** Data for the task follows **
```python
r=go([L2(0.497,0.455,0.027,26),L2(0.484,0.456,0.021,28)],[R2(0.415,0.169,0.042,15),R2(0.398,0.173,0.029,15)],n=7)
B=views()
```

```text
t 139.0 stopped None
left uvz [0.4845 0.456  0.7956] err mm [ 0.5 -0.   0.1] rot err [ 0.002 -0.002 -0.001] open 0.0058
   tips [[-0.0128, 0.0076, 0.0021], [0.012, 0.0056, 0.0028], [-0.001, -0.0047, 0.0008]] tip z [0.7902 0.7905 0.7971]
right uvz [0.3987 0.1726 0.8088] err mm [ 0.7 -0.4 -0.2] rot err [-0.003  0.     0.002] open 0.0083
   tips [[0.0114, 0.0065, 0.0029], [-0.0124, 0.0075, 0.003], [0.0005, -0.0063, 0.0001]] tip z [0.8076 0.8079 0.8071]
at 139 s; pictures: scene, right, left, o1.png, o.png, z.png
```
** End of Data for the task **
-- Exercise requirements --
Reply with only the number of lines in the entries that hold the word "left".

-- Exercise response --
2